O que você faria se o mesário de sua seção eleitoral não deixasse você votar?
Há 22 anos, a promotora de Justiça aposentada Ana Silvia Romanini foi diagnosticada com esclerose lateral amiotrófica (ELA), doença degenerativa que afeta neurônios motores e reduz gradualmente a mobilidade do paciente.
E, há 22 anos, ela vota em todas as eleições. Nas últimas, acompanhada por Marina Gomes, sua cuidadora, que entra com Ana Silvia na cabine para apertar as teclas da urna eletrônica em seu lugar — permissão assegurada em lei pelo Tribunal Superior Eleitoral (TSE).
No primeiro turno das eleições deste ano, porém, ela relata que os mesários não permitiram que sua entrada com a acompanhante.
Ana Silvia, que se comunica por meio do sistema de rastreamento ocular Tobii, conta que os mesários não demonstraram conhecer a norma do TSE que permite que eleitores com mobilidade reduzida possam ter o auxílio de uma outra pessoa no momento do voto, regra facilmente encontrada no site do tribunal.
Ela diz que "queria ter filmado as explicações fajutas" que ouviu: o presidente da seção chegou a alegar que não poderia fazer essa "concessão" em uma eleição "tão polarizada como essa".Nádia Romanini, mãe da eleitora, chegou ao local um pouco depois e tentou argumentar pelo cumprimento do direito da filha. Depois de 20 minutos de discussão sem conclusões, conta ela, "um dos mesários disse que não poderia impedir Ana Silvia de entrar acompanhada, mas que ela poderia cometer um crime eleitoral se fizesse isso".
Segundo Ana Silvia, sem sua autorização, ele preencheu sua declaração de justificativa do voto e lhe pediu que voltasse para casa.
Procurado pela BBC News Brasil, o Tribunal Regional Eleitoral de São Paulo (TRE-SP) diz que foi instaurado um expediente na 1ª Zona Eleitoral para apuração do caso da eleitora, e que o respectivo juiz eleitoral foi comunicado do ocorrido.
Segundo turno
Apesar de reduzir progressivamente os movimentos do corpo, a esclerose lateral amiotrófica não interfere na capacidade cognitiva.
"Ela tem plena capacidade eleitoral e direito líquido e certo de voto", explica Rafael Magdaleno Tubone, advogado de Ana Silvia.
Ele foi procurado pela eleitora, que queria assegurar seu voto no 2º turno e tentar evitar que outras pessoas que vivem com a mesma doença passassem por situações semelhantes.
A questão foi encaminhada extrajudicialmente: o cartório eleitoral de Ana Silvia, após pedir um atestado de sua limitação física, emitiu uma certidão garantindo seu direito a votar acompanhada.
"É um caso um pouco contraditório, já que eleitores com mobilidade reduzida, pela lei, não precisam de certidões para realizar o acesso conjunto à cabine", diz Roberto Rigato, também advogado de Ana.
Segundo o TSE, os mesários recebem instruções específicas para essas situações, como recolher o número do documento de identificação do acompanhante e registrar as ocorrências em ata.
Voto obrigatório
O voto também é obrigatório para pessoas com deficiência ou mobilidade reduzida.
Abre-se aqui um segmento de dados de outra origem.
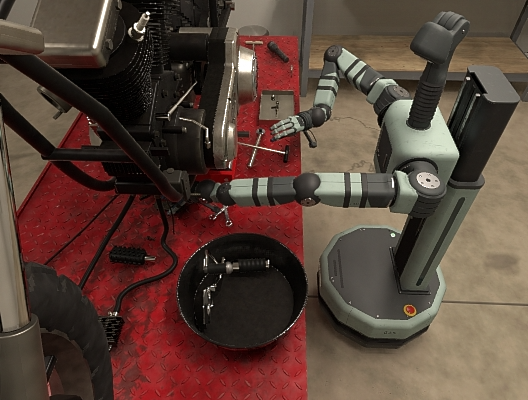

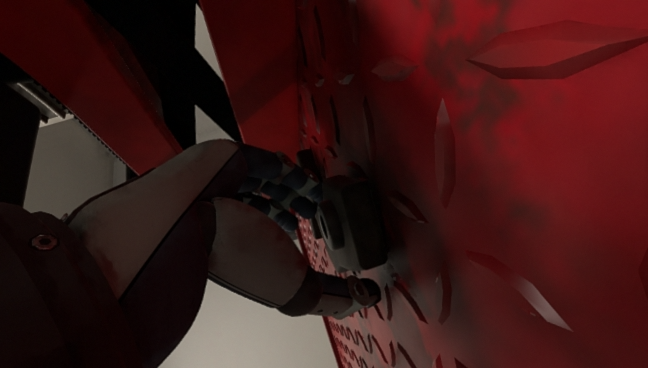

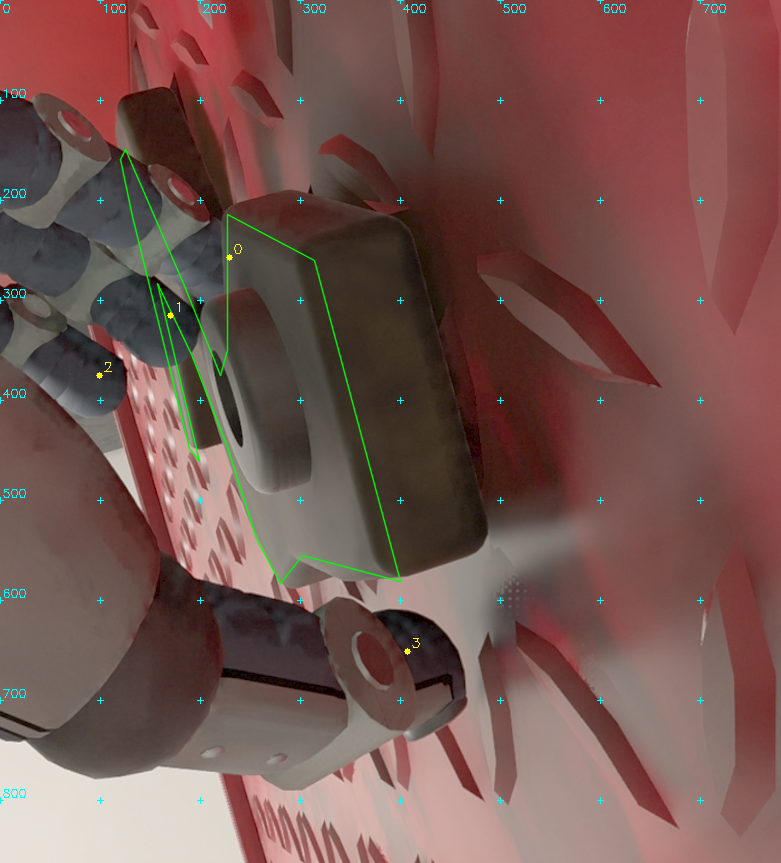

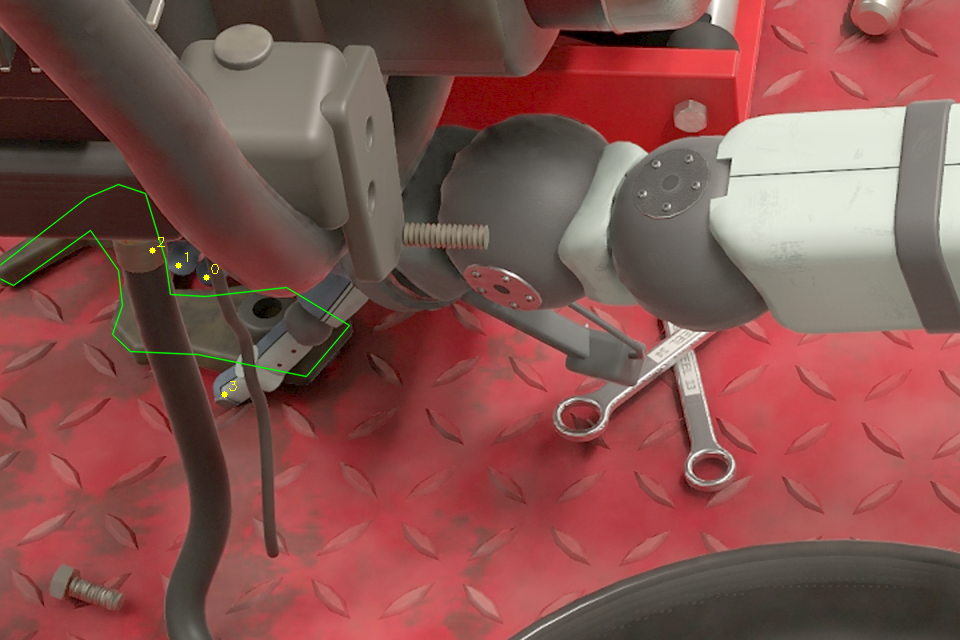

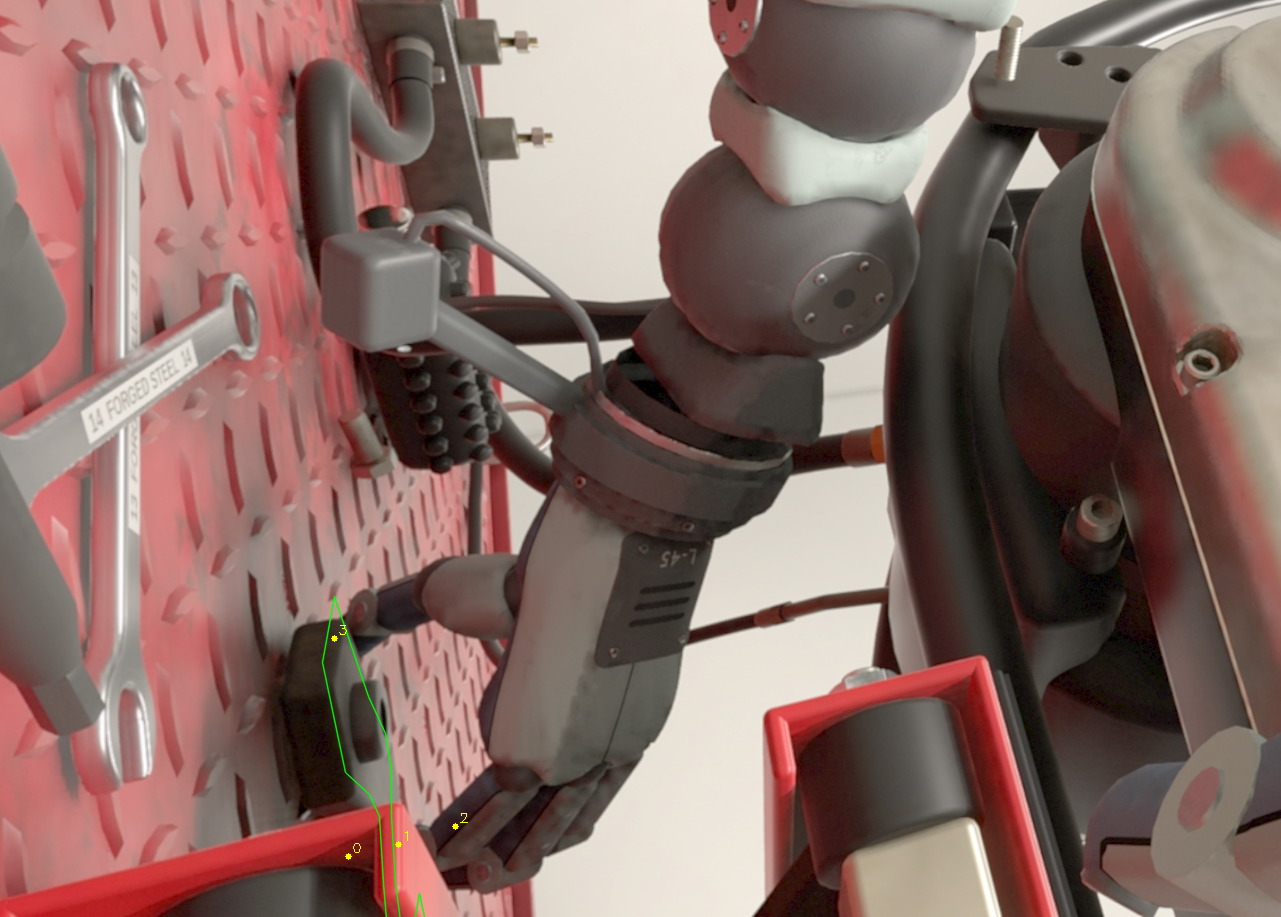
Nas eleições deste ano, 1,2 milhão de eleitores possuem algum tipo de deficiência, sendo 426 mil deles do Estado de São Paulo — mais de um terço do número total.
Diferentes ferramentas buscam garantir a acessibilidade no dia da votação, como urnas com sistema braile e fones de ouvido para eleitores com deficiência visual ou rampas e elevadores que facilitam a mobilidade.
O eleitor também pode fazer ao TSE solicitações específicas que possibilitem o exercício do voto.
Apesar disso, são comuns relatos de locais de votação com rampas degradadas e elevadores quebrados, por exemplo; ou de seções eleitorais que, por serem mais acessíveis, concentram um alto número de eleitores idosos ou com mobilidade reduzida, o que prolonga excessivamente o tempo das filas.
Ao chegar em casa no dia do 1º turno das eleições, Ana Silvia viu a notícia sobre o momento em que o general Villas Boas, ex-comandante do Exército que também vive com esclerose lateral amiotrófica, foi registrar seu voto.
Ela revela que iria votar em Simone Tebet (MDB) — também por conta de Mara Gabrilli (PSDB), candidata a vice-presidente da chapa, que usa cadeira de rodas e tem a luta pela acessibilidade como uma de suas principais bandeiras.
Sobre esse ponto, o advogado Rafael Magdaleno conclui: "Ao ser impedida de entrar na cabine acompanhada, Ana Silvia teve negado não apenas seu direito de voto, que ela já tem; mas também a possibilidade de lutar pela ampliação de seus direitos por meio desse voto".